Neanche una settimana dopo, il Museo londinese di Storia Naturale,
a cui erano stati inviati i calchi delle impronte, comunica
che le suddette non hanno nulla a che vedere con mostri, ma sono
state lasciate da zoccoli essiccati di ippopotamo (che ai quei
tempi erano usati come sostegno per gli ombrelloni da spiaggia).

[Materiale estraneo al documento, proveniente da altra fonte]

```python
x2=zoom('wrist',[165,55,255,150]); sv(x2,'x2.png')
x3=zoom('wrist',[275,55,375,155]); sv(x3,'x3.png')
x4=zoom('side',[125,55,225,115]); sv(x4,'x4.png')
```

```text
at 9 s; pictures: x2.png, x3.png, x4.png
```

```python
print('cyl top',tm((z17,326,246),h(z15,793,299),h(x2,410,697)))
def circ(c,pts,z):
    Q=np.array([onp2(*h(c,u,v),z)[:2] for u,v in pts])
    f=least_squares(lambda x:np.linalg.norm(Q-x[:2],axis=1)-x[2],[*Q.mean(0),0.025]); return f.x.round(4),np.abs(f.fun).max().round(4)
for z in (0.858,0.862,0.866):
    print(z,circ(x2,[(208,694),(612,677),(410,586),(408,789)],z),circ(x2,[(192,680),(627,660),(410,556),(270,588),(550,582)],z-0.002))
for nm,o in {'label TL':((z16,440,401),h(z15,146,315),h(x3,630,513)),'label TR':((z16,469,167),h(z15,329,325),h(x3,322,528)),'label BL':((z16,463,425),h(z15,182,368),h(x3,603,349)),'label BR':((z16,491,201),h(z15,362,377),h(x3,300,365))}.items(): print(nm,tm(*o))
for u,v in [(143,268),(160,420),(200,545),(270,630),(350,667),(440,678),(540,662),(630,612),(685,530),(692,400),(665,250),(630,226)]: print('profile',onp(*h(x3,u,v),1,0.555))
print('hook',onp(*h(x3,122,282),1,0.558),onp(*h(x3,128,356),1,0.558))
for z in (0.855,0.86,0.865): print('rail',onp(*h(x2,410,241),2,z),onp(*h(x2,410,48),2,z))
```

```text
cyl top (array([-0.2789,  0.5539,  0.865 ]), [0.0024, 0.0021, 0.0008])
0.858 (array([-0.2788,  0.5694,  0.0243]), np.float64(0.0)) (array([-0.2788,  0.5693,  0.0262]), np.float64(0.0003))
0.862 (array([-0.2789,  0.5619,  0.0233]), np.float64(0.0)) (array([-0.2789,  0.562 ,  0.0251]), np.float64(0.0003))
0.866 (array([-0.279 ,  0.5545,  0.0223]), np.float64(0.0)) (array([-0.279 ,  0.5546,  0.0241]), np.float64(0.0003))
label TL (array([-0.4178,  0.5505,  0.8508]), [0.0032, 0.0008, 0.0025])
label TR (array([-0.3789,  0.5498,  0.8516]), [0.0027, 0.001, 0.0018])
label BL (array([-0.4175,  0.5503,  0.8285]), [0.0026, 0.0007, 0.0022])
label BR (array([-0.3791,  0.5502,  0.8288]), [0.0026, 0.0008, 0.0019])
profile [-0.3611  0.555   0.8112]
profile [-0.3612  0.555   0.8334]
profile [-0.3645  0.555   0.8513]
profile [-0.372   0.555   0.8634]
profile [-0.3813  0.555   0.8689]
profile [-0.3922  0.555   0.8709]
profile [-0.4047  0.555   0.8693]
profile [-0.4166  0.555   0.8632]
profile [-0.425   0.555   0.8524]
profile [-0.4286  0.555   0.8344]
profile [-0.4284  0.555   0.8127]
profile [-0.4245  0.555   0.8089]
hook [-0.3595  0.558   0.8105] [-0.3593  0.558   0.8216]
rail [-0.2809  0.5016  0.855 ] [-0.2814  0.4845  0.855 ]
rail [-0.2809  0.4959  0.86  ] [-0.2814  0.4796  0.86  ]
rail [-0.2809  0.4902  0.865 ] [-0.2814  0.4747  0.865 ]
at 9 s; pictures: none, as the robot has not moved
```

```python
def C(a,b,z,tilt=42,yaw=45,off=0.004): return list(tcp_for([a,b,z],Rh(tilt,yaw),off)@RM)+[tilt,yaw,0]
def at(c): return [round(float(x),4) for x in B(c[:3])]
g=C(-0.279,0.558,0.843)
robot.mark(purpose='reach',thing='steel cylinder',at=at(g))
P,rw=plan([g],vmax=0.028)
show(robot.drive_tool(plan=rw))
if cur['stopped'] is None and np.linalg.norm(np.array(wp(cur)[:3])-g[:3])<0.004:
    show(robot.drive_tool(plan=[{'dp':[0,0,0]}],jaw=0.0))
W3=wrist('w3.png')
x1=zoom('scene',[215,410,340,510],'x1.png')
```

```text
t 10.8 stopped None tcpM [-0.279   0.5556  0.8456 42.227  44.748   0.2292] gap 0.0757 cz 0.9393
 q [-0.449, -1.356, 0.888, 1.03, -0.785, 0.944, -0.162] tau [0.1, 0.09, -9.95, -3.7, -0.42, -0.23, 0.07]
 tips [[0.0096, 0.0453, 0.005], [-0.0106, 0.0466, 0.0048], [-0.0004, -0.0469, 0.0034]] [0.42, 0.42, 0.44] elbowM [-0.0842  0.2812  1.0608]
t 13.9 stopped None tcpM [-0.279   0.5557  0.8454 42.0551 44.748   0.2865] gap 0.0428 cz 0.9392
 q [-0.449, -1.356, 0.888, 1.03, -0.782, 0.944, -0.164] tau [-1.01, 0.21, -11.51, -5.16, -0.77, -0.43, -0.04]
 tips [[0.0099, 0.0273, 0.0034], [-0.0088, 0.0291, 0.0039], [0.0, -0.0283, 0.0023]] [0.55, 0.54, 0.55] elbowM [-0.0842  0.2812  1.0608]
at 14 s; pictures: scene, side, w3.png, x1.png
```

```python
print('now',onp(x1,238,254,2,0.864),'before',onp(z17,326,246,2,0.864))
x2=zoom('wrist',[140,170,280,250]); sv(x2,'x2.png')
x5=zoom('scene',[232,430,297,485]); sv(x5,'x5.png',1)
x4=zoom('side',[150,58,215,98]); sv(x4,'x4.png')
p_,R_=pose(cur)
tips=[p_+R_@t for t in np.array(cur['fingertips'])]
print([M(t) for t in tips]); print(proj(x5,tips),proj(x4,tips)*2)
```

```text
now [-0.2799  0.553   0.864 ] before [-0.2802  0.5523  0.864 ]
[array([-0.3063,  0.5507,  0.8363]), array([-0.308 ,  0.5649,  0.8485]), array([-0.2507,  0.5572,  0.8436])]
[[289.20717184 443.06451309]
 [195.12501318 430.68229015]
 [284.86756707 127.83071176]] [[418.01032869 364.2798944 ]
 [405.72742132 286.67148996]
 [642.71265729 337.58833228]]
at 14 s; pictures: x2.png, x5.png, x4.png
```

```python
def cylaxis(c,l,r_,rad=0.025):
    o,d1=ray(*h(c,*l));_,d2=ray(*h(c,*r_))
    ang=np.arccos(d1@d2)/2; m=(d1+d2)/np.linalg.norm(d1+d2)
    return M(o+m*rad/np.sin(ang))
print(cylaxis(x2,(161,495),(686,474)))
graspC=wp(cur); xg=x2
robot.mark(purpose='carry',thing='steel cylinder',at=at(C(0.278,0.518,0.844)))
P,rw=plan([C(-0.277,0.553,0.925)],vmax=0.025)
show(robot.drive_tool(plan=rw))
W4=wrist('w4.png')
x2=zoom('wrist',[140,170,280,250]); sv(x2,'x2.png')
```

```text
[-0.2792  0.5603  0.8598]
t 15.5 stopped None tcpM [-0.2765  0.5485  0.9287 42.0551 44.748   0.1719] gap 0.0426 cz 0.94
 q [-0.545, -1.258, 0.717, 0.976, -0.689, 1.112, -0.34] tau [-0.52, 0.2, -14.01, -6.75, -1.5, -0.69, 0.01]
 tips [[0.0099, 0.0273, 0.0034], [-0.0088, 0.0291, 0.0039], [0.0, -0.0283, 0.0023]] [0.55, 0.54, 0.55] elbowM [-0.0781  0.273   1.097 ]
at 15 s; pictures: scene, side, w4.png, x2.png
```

Per Marmaduke è uno smacco terribile. Ma la riabilitazione è
vicina: tre mesi dopo un medico londinese, Robert Wilson, consegna
al Daily Mail una prova inconfutabile: la storica foto in cui
dalla superficie del lago emerge il collo lunghissimo di una
specie di sauro preistorico.

L'ha
scattata, dice, per caso. Per questo l'immagine non è molto
chiara. Ma tanto basta per far nascere ufficialmente "Nessie". Da
quel giorno il lago non ha più avuto pace: curiosi e scienziati si
sono avvicendati sulle sue rive per trovare altre prove dell'
esistenza del mostro. Sonar e palombari, sommergibili e scandagli
hanno percorso in lungo e in largo le acque misteriose, ma ogni
volta Nessie si è fatto beffe dei suoi cacciatori e delle loro
apparecchiature. Sì, qualche volta è ancora apparso in qualche
immagine poco nitida o è spuntato in mezzo al lago in una sera
nebbiosa, ma nessuno è mai riuscito a mettergli il laccio al
collo.

Né,
probabilmente, mai ci riuscirà. Sì, perché l'ultimo discendente di
Marmaduke, il figliastro Christian Spurling, scomparso novantenne
nel novembre del 1993, prima di morire ha confessato che la famosa
foto di Nessie era un trucco: il mostro altro non era che un
sottomarino giocattolo a cui era stato incollato un collo
serpentino fatto di pasta di legno! Lo scherzo era stato ideato da
Marmaduke stesso per vendicarsi di coloro che avevano riso delle
sue impronte.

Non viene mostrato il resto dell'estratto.